The BiasAway software tool is introduced to generate nucleotide composition-matched DNA sequences. It is available as open source code from bitbucket.

The tool provides users with four approaches to generate synthetic or genomic background sequences matching mono- or k-mer composition of user-provided foreground sequences:

  1. synthetic k-mer shuffled sequences
  2. synthetic k-mer shuffled sequences in a sliding window
  3. genomic mononucleotide distribution matched sequences
  4. genomic mononucleotide distribution within a sliding window matched sequences

The 1st approach shuffles each user-provided sequences independently by preserving the k-mer composition of the input sequences.

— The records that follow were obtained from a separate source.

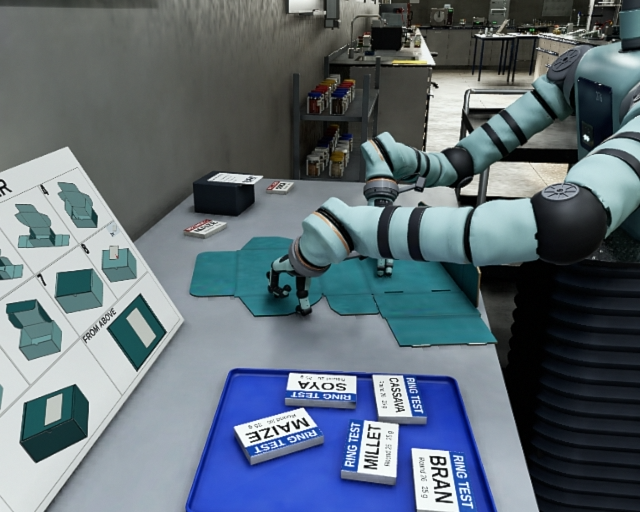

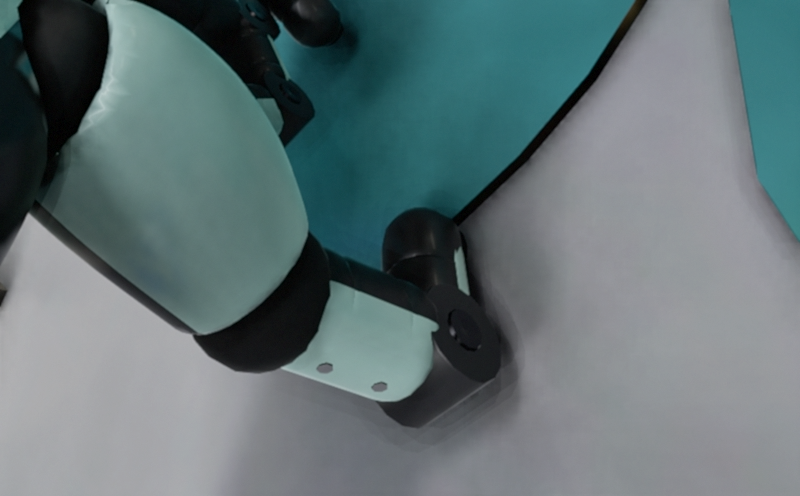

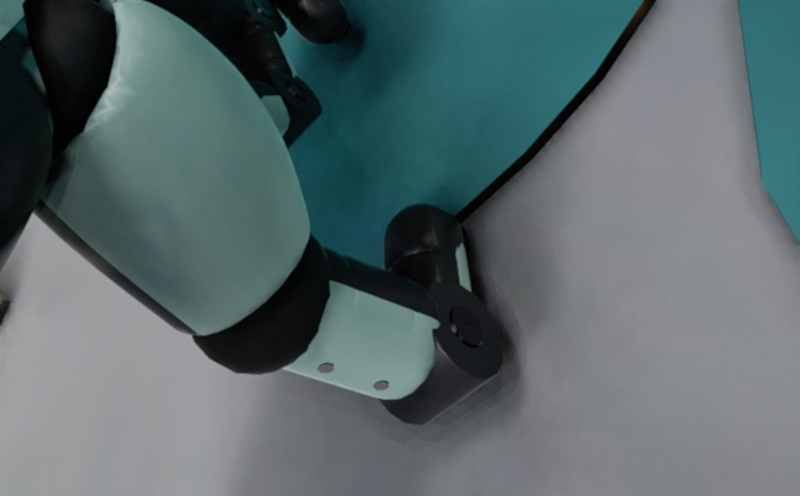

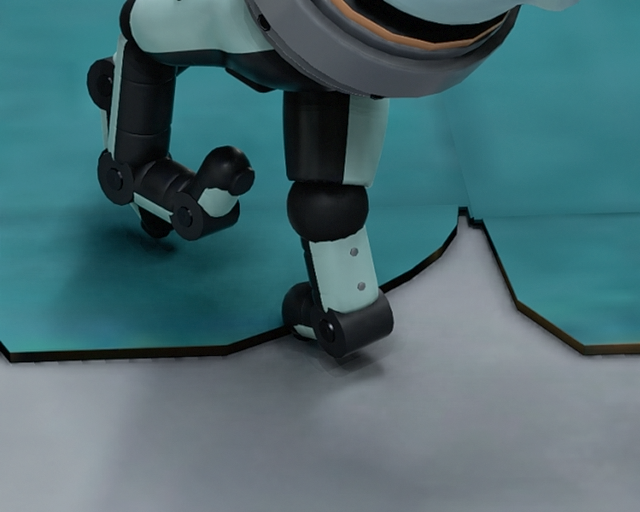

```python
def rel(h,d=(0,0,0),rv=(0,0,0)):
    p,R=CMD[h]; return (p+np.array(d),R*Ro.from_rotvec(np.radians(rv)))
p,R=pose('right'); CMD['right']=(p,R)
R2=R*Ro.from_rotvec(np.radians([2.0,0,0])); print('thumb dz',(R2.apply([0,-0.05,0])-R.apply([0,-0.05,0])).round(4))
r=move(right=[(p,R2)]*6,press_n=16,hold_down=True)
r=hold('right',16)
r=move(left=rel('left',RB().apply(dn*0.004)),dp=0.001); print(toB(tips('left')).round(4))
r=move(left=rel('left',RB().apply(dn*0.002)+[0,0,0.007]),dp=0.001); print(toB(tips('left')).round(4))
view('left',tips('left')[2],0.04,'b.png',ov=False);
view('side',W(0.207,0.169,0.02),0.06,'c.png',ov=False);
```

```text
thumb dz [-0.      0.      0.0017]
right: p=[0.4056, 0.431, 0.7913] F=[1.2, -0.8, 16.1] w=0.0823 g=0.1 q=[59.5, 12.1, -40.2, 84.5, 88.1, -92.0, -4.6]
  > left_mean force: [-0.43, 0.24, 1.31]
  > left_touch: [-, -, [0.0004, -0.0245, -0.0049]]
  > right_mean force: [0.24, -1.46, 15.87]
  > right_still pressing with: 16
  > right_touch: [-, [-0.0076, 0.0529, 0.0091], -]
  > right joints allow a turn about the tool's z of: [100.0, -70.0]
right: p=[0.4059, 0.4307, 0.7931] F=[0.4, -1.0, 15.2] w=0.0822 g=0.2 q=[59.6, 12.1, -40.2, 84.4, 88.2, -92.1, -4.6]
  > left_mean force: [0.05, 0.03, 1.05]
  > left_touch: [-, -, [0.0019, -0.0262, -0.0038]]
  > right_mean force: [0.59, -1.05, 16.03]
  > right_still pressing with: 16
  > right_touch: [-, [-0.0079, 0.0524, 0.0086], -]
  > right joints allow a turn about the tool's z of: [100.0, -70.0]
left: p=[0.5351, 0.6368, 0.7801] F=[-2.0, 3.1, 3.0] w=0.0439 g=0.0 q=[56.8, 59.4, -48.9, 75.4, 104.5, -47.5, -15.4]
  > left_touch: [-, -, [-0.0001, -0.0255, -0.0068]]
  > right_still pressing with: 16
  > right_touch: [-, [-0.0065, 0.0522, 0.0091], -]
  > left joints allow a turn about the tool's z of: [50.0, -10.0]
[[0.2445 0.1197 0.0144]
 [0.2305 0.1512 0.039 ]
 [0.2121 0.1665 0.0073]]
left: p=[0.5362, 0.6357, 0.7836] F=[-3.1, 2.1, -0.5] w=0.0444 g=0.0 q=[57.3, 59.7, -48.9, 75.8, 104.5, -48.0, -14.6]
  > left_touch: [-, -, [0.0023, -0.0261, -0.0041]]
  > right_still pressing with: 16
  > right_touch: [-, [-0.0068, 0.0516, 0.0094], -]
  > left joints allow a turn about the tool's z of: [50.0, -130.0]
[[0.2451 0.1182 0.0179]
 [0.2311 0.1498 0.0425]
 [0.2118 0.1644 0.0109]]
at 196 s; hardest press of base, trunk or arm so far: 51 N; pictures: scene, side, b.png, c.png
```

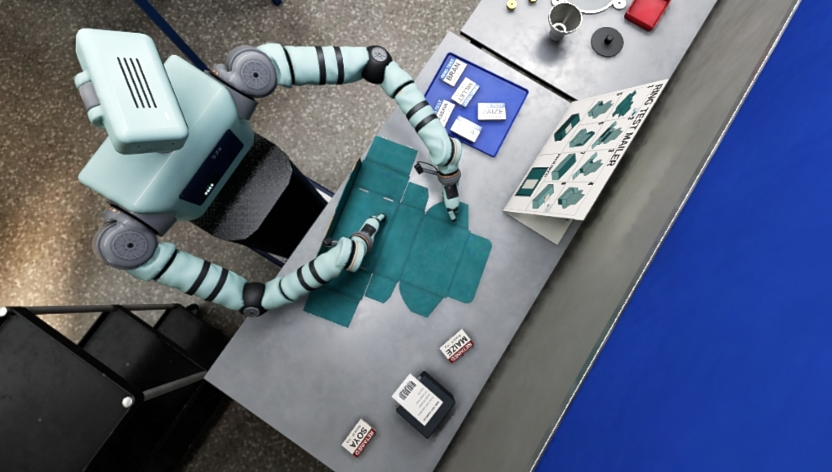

The 2nd approach applies the same method as the 1st approach but within a sliding window along the user-provided sequences. For the 3rd and 4th approaches, the background sequences are selected from a pool of provided genomic sequences to match the distribution of mononucleotide for each target sequence. The 4th approach considers the mean and standard deviation of %GC computed within the sliding window along the user-provided sequences to match as closely as possible the distribution for each user-provided sequence.

The approaches based on a sliding window were considered because due to evolutionary changes such as insertion of repetitive sequences, local rearrangements, or biochemical missteps, the target sequences may have sub-regions of distinct nucleotide composition.